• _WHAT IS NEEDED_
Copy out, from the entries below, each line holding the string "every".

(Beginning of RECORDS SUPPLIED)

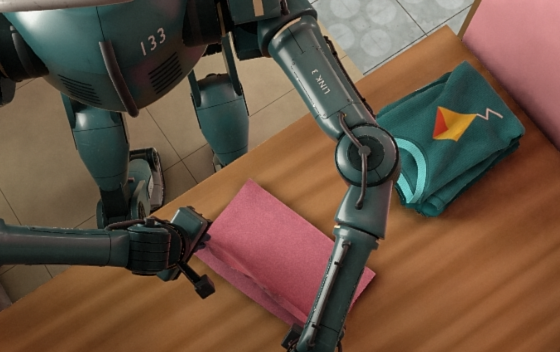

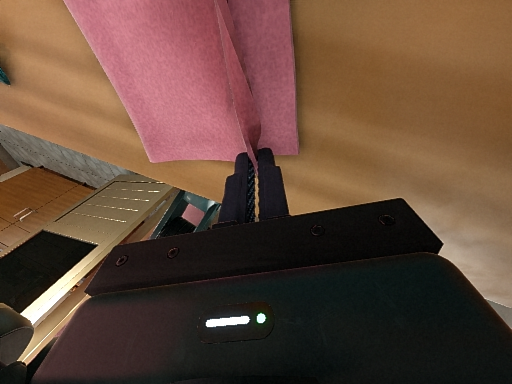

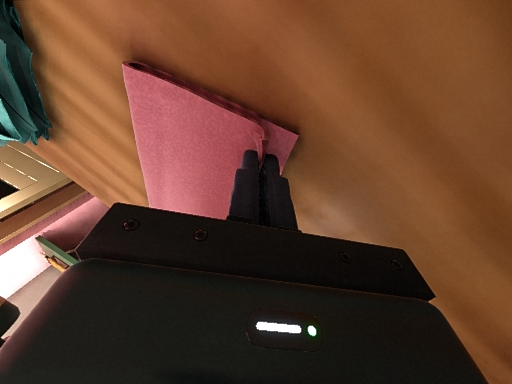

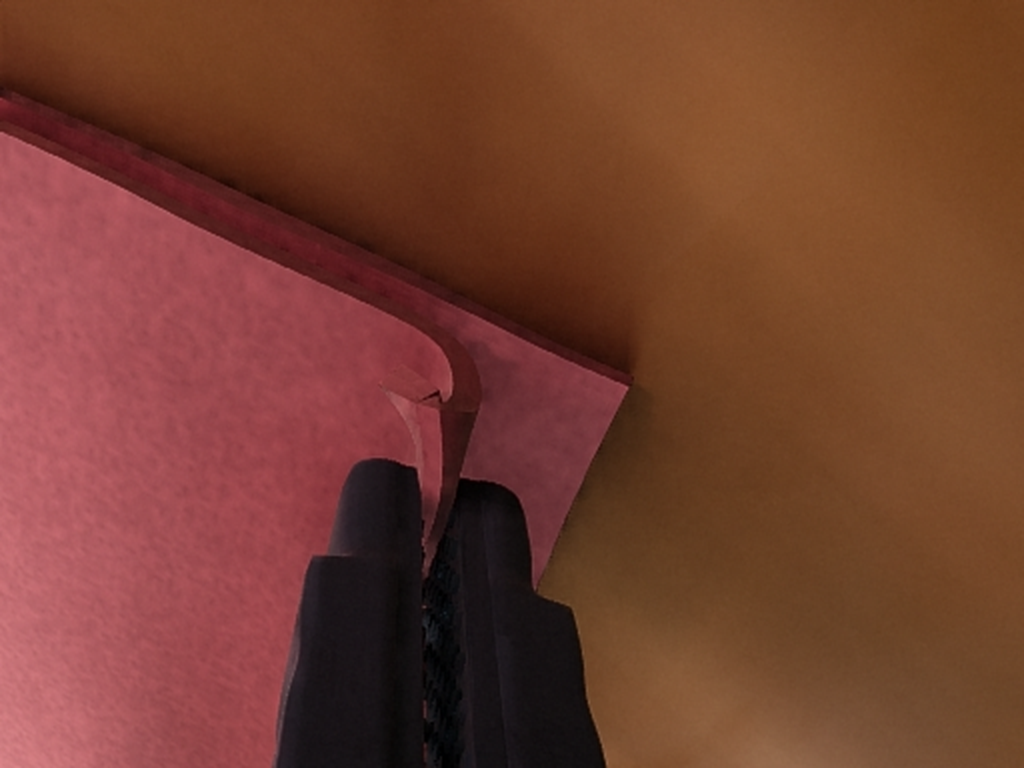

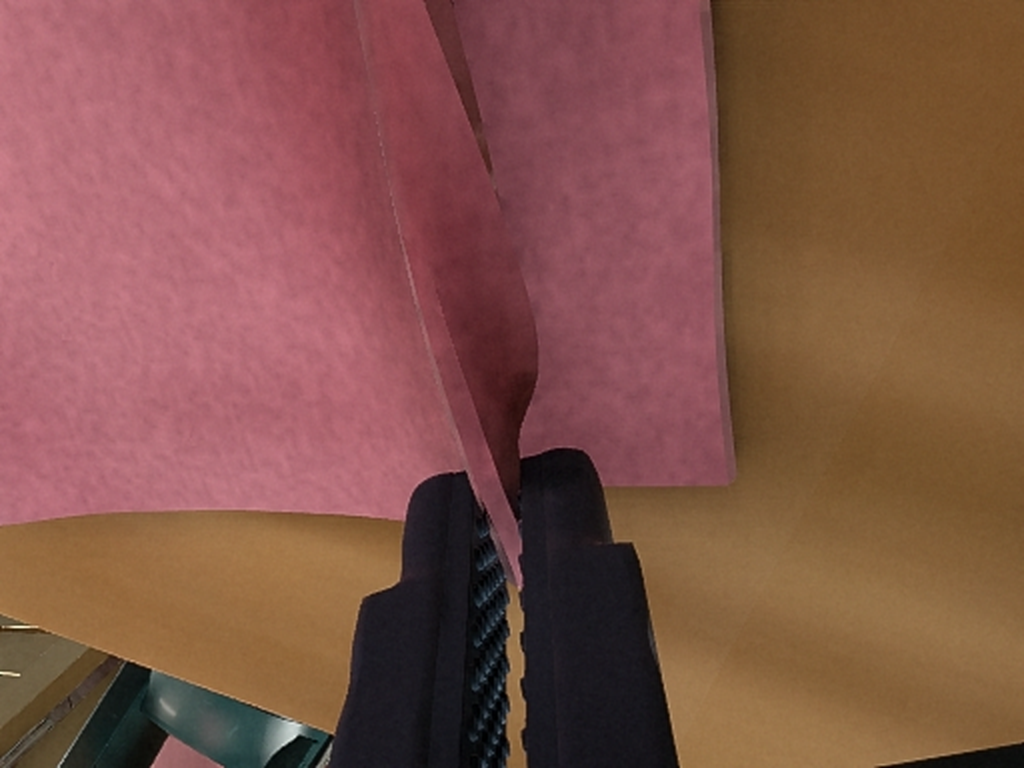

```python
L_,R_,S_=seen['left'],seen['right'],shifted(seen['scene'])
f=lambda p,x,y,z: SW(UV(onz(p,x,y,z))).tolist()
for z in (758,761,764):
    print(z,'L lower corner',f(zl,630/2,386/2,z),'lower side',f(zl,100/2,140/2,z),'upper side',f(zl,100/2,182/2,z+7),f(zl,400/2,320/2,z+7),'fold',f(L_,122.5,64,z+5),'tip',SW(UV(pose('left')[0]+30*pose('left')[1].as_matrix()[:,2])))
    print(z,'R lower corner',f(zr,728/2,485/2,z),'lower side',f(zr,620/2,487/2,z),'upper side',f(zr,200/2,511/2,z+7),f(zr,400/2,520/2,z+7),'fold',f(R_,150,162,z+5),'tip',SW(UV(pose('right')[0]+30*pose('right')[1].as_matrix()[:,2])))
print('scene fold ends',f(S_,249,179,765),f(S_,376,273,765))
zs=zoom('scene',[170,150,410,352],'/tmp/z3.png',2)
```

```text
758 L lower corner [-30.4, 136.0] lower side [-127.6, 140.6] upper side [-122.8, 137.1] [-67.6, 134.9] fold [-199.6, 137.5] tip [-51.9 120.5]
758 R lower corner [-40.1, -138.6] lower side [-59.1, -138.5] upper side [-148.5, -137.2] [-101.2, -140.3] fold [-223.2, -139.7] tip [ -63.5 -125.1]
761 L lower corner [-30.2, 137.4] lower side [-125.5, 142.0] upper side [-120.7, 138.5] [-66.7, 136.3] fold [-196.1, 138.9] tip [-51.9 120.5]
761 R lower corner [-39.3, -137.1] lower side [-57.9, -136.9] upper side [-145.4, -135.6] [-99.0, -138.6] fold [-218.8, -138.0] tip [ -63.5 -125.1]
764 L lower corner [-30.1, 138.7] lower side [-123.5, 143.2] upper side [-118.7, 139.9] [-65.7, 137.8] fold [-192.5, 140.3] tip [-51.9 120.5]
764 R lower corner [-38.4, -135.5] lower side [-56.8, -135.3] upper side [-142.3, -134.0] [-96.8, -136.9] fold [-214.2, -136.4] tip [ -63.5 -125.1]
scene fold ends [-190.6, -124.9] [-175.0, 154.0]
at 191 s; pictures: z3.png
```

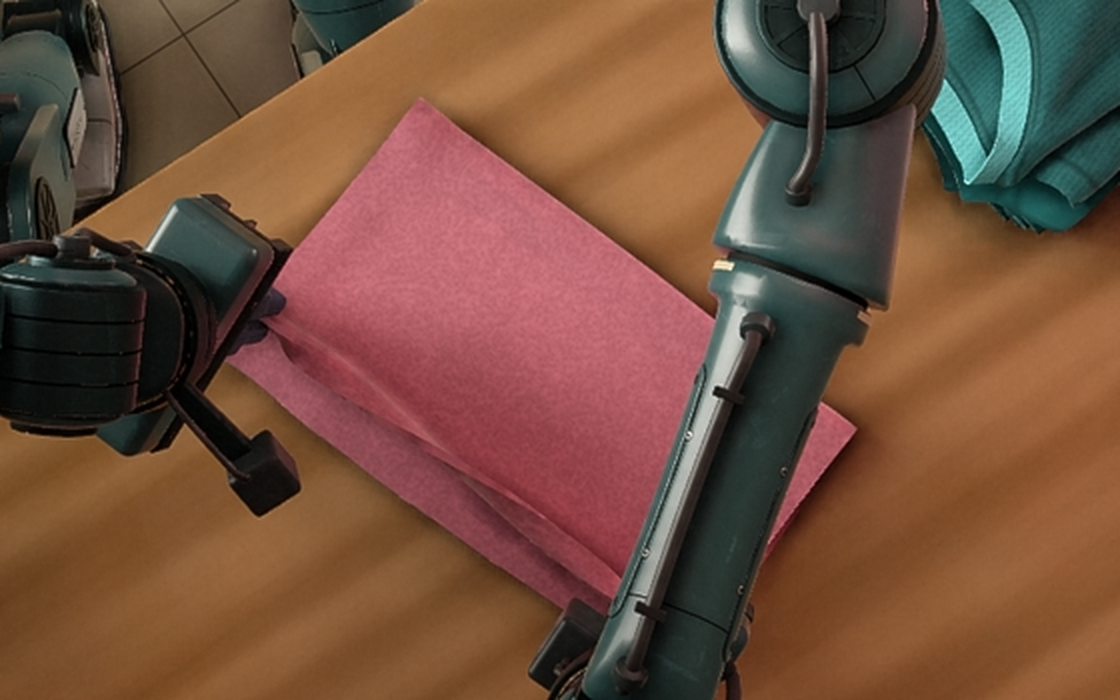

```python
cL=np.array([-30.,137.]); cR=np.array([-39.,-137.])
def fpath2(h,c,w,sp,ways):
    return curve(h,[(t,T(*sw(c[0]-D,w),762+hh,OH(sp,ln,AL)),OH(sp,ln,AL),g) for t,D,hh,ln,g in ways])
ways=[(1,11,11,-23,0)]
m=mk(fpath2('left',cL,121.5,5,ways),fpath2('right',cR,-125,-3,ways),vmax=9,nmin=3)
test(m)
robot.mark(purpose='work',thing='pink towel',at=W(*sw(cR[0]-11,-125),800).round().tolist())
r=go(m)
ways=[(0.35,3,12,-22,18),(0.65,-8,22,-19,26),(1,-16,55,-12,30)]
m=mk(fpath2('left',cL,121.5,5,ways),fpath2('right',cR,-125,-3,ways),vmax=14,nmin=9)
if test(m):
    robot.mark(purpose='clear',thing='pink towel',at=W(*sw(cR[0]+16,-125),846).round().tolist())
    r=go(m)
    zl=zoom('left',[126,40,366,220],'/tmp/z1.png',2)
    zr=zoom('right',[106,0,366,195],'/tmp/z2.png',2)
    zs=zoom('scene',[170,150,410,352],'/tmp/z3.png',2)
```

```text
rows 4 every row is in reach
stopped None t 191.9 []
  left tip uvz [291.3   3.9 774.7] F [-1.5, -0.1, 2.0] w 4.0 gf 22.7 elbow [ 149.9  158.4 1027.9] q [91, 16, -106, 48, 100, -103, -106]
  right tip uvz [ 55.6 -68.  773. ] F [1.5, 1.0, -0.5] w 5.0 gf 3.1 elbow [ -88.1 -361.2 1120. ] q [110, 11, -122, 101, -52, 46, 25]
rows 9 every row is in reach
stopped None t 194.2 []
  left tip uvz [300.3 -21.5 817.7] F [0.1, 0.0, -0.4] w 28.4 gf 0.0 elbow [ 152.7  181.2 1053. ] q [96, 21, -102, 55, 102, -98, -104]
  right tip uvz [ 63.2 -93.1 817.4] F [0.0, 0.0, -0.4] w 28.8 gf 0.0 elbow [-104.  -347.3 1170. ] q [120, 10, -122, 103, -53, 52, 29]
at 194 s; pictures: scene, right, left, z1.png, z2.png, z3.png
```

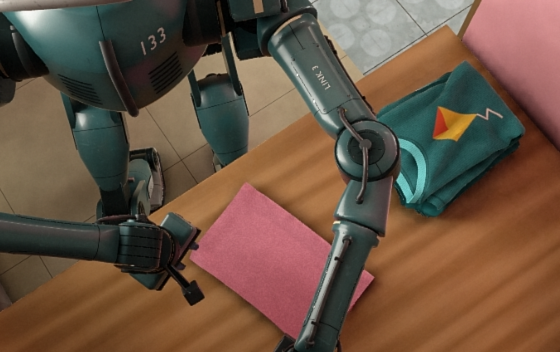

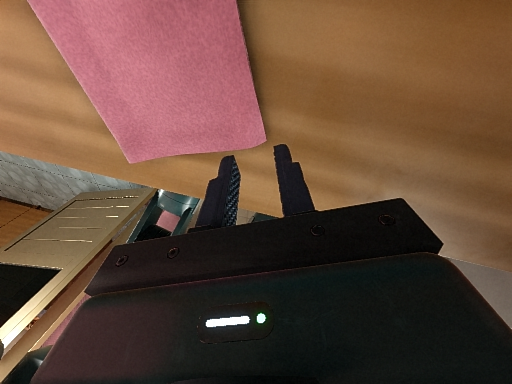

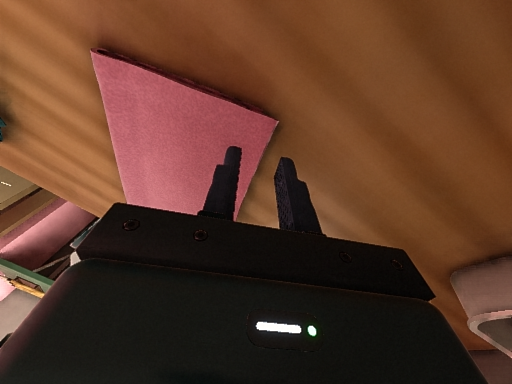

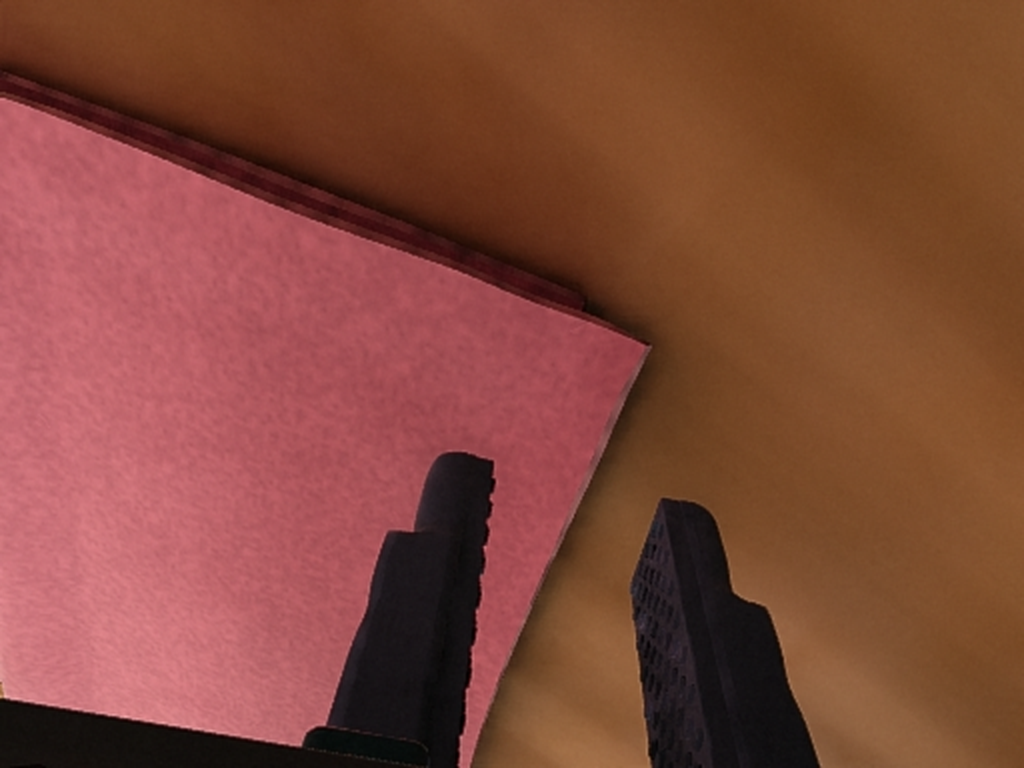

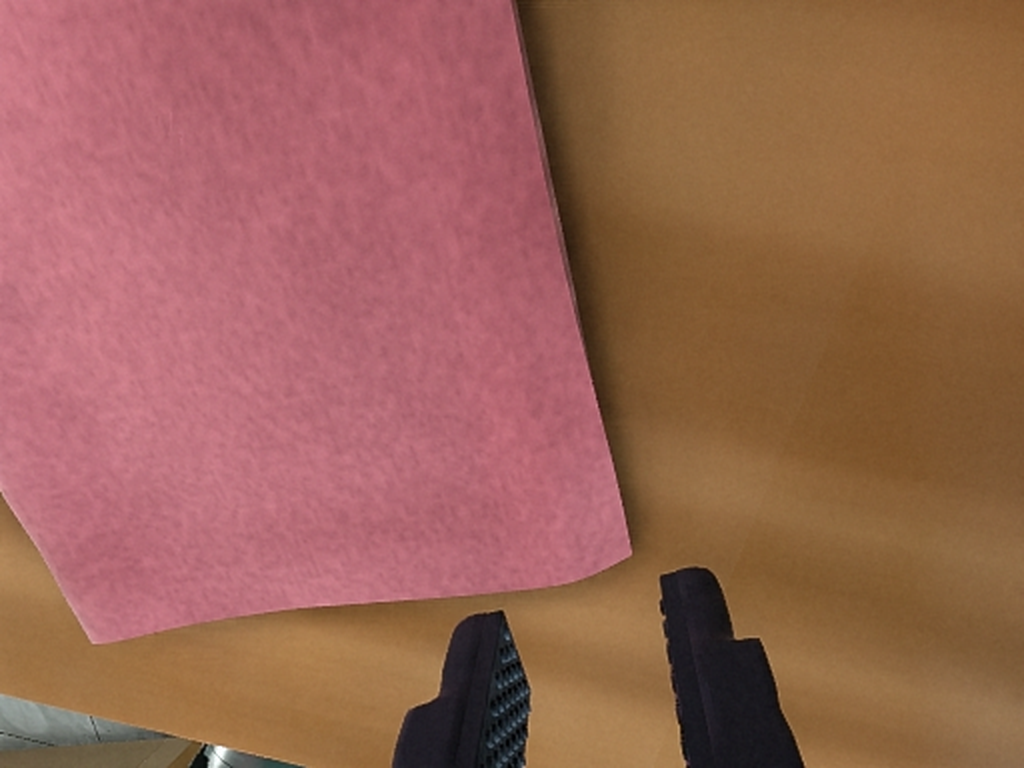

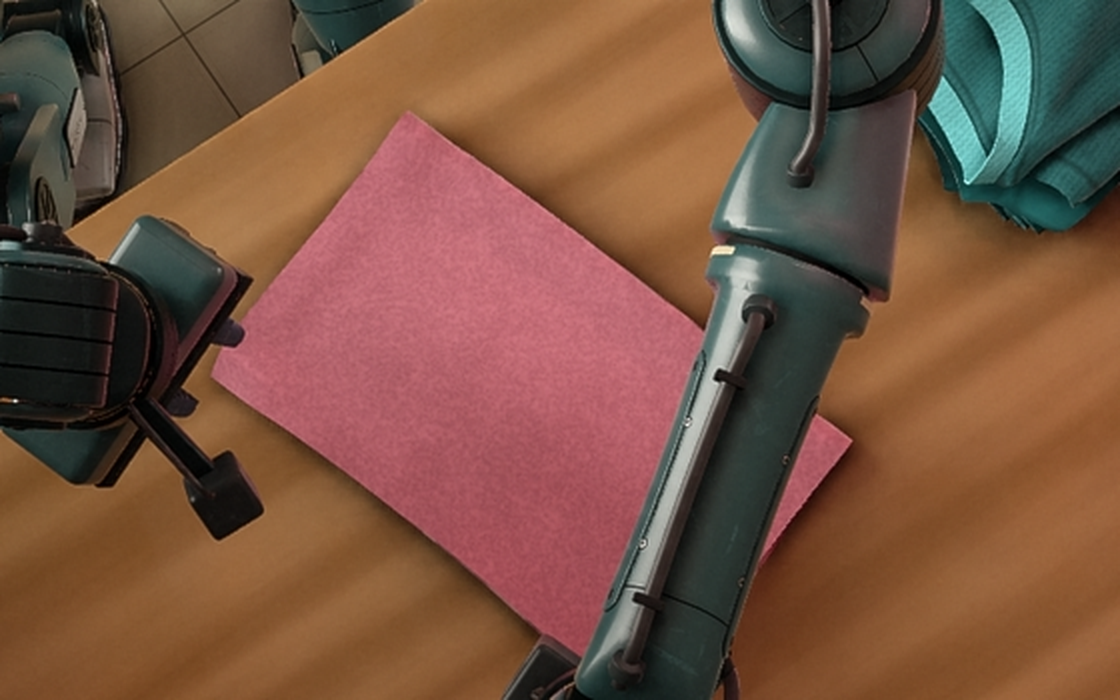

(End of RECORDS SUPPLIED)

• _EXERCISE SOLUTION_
rows 4 every row is in reach
rows 9 every row is in reach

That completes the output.